As Civil Service World celebrates its 15th anniversary, Beckie Smith has trawled the archives for some of our most memorable moments. All this week we’ll be sharing the best bits from articles and interviews, as well as some of the jargon that has stood the test of time.

Hindsight is a wonderful thing. We suspect that given the chance, some of these prominent politicians might like to revise their earlier statements.

Don’t bet on it, Osborne – 8 February 2005

Years before his stint as chancellor, a youthful George Osborne was shadow chief secretary to the Treasury when Michael Howard was Tory leader. In 2005 he told Whitehall & Westminster World of his party’s prospects at the looming general election: “The advantage that Michael Howard has over his two immediate predecessors is that, as far as the public is concerned, he looks like a potential prime minister.

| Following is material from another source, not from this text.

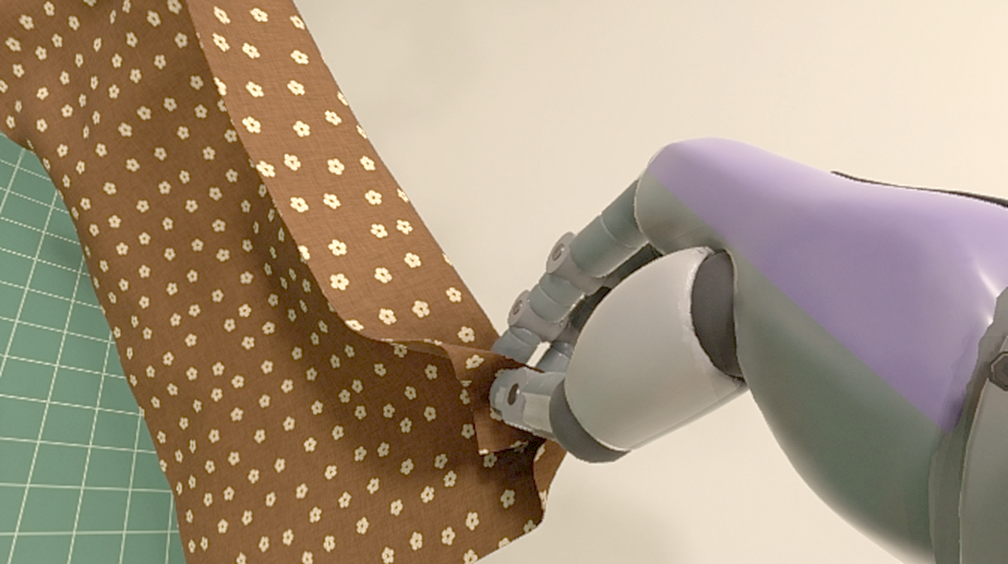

“Obviously, the battle in the election is about persuading voters he is the right person to be prime minister, but at least people can imagine him in Downing Street.” Reader, they could not.

Railing Grayling – 24 Oct 2006

A 2006 edition of Whitehall & Westminster World found the then-shadow transport secretary lambasting the UK’s rail network. Grayling’s gripes included capacity constraints and overly-involved officials – “they even have a team of civil servants writing rail timetables”. He wrote: “But I also believe we need a less fragmented railway. Passengers need to know who is in charge. Decisions that could ease overcrowding need to be taken quickly.”

CSW wonders if Grayling remembered his comments when the Office of Rail and Road found “nobody took charge” of dealing with last year’s train timetabling debacle. Grayling admitted accountability for the botched schedule change was “too diluted”, and the Transport Select Committee later called the railway a “fragmented, over-complicated system with competing contractual interests”.


Be that as it May – 10 March 2010

If Theresa May had prime ministerial ambitions in 2010, she wasn’t letting on. Asked what her dream cabinet post would be, the then-shadow work and pensions secretary didn’t bite.

She did have a few words to say on what makes a great politician: “I don’t think it’s right for a politician to micromanage.” She added that ministers should have “a clear sense of direction in terms of the agenda and policies that they want to put in place, and a willingness to be open to debate.” Would she say the same today?

Surprise, Sir Bernard – 5 Sept 2012

Sir Bernard Jenkin – whom many a strong-stomached civil servant has faced in his role chairing the Public Administration and Constitutional Affairs Committee – was once concerned too many senior civil servants were being knighted without having gone “above and beyond the call of duty”. “No-one should be honoured for simply doing the day job, no matter what that job is,” the MP for Harwich and North Essex wrote for CSW.

Readers may wonder if he felt that way when he received his title last year. “I feel very honoured and humbled that the work I have done in parliament and in my constituency has been recognised,” he told his local paper.